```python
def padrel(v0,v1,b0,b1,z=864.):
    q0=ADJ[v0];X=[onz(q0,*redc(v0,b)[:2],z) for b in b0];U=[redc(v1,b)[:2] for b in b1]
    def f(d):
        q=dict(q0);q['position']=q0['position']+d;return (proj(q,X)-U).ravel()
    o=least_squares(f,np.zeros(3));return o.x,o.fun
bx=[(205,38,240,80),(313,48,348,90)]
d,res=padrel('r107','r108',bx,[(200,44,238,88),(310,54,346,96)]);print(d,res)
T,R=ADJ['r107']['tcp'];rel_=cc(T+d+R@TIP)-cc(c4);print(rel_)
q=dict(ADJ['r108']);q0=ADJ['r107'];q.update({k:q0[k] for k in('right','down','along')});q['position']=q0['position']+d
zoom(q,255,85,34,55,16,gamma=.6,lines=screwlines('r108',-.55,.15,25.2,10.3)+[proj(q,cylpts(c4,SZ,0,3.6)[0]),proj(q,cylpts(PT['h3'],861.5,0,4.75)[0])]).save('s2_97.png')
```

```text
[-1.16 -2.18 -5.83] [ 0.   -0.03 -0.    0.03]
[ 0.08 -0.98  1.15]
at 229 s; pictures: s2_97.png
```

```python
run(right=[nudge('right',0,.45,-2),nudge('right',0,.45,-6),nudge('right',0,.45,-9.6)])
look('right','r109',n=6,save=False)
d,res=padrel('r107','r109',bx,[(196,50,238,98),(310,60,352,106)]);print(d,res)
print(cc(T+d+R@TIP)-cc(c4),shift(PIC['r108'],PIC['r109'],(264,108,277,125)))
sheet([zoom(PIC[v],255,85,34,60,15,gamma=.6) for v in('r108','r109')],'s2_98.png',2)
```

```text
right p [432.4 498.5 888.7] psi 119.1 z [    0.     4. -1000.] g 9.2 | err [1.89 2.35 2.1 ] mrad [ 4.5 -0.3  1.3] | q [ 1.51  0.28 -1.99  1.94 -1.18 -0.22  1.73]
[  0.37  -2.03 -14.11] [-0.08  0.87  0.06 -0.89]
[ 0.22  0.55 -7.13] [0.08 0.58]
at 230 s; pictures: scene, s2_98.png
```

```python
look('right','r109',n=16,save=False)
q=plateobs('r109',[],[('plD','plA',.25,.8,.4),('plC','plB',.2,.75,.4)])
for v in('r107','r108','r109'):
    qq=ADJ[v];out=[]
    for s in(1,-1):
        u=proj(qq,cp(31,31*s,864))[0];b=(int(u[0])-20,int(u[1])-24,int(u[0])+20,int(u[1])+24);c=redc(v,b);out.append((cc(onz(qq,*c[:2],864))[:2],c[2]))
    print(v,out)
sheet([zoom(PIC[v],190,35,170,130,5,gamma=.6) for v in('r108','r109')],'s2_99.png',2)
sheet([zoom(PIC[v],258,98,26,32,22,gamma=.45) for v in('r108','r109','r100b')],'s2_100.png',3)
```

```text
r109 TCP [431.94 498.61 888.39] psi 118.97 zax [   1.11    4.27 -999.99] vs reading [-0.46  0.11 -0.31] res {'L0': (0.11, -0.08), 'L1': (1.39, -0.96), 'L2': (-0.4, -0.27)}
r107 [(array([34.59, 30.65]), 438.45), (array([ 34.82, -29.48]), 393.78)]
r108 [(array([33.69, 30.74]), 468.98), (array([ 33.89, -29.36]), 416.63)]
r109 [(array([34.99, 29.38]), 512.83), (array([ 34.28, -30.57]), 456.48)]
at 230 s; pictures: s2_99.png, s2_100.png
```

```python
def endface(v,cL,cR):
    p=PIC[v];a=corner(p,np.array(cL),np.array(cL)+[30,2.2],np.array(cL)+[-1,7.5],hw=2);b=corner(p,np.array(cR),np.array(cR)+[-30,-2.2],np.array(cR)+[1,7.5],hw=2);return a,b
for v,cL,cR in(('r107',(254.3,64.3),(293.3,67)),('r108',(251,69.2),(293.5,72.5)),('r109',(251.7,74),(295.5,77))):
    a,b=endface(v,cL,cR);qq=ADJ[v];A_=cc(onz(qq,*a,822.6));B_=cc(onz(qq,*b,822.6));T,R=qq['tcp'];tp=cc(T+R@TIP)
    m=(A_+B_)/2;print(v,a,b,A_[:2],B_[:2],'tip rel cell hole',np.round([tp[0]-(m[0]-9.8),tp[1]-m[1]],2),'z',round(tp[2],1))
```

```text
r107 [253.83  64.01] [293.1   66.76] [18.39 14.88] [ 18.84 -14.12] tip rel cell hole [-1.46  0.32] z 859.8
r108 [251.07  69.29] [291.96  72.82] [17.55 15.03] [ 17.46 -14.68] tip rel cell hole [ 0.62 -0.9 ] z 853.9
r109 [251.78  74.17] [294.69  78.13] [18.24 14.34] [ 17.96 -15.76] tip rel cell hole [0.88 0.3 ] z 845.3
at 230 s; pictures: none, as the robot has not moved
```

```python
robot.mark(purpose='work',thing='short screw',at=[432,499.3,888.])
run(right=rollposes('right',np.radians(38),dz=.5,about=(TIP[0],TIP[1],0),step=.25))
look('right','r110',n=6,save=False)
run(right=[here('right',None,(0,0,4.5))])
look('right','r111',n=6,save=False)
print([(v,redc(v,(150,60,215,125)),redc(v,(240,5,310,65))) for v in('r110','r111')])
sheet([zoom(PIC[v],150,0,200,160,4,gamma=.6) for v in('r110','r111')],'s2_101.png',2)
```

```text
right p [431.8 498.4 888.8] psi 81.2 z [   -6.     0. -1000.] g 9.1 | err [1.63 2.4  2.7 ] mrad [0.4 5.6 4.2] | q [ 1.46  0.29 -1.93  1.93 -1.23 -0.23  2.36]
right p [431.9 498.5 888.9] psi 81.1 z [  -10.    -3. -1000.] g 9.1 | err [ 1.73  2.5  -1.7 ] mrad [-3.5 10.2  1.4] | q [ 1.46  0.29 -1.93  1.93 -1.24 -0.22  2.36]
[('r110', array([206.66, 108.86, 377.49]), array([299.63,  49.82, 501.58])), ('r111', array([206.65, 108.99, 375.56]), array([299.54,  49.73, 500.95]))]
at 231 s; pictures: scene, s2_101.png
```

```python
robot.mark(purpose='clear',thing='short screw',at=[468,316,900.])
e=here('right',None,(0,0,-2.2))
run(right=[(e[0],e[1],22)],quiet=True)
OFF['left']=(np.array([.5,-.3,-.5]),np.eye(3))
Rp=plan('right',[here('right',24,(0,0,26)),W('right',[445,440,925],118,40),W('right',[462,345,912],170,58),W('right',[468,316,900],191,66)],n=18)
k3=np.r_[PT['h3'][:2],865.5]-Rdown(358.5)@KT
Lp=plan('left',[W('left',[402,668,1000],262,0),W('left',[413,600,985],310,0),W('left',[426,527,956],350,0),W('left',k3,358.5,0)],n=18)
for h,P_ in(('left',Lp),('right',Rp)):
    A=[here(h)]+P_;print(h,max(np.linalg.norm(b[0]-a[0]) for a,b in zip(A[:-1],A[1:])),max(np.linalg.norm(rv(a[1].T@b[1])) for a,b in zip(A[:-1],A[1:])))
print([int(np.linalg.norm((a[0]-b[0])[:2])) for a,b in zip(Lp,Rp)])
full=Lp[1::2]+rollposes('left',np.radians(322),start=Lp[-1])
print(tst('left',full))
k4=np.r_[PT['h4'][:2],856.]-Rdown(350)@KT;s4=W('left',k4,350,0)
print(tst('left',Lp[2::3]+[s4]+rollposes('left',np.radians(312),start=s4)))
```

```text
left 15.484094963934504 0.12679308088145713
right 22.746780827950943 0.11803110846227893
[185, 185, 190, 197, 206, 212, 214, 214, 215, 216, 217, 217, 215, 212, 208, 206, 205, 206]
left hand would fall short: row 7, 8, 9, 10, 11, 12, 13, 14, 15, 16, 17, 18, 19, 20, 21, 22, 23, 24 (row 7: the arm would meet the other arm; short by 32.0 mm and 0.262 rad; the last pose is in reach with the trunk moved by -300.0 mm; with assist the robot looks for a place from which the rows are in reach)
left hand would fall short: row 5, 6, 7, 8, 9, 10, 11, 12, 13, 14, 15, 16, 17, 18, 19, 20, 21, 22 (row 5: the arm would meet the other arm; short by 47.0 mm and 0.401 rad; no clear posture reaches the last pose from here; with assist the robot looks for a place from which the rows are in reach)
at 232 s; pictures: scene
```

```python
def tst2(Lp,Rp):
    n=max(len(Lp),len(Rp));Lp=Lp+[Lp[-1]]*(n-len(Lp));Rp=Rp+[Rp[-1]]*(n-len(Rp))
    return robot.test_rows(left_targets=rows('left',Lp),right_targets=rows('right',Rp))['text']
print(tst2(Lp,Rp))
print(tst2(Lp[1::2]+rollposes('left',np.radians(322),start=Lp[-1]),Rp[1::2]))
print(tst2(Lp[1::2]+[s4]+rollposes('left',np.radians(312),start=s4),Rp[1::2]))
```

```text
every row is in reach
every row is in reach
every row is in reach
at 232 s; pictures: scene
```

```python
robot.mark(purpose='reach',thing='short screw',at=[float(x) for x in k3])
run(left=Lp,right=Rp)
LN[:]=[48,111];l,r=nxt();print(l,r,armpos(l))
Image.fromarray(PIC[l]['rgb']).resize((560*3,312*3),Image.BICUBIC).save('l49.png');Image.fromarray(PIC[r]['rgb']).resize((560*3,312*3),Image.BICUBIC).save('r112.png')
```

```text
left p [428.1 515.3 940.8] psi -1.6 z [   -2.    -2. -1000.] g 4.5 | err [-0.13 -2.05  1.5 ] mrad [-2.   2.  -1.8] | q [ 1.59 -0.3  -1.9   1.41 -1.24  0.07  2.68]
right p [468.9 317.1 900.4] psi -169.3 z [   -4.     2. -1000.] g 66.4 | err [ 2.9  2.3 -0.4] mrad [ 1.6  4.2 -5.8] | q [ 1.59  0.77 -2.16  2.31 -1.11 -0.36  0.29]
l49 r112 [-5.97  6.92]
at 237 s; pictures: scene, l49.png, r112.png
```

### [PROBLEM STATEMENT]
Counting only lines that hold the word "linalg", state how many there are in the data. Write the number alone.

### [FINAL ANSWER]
2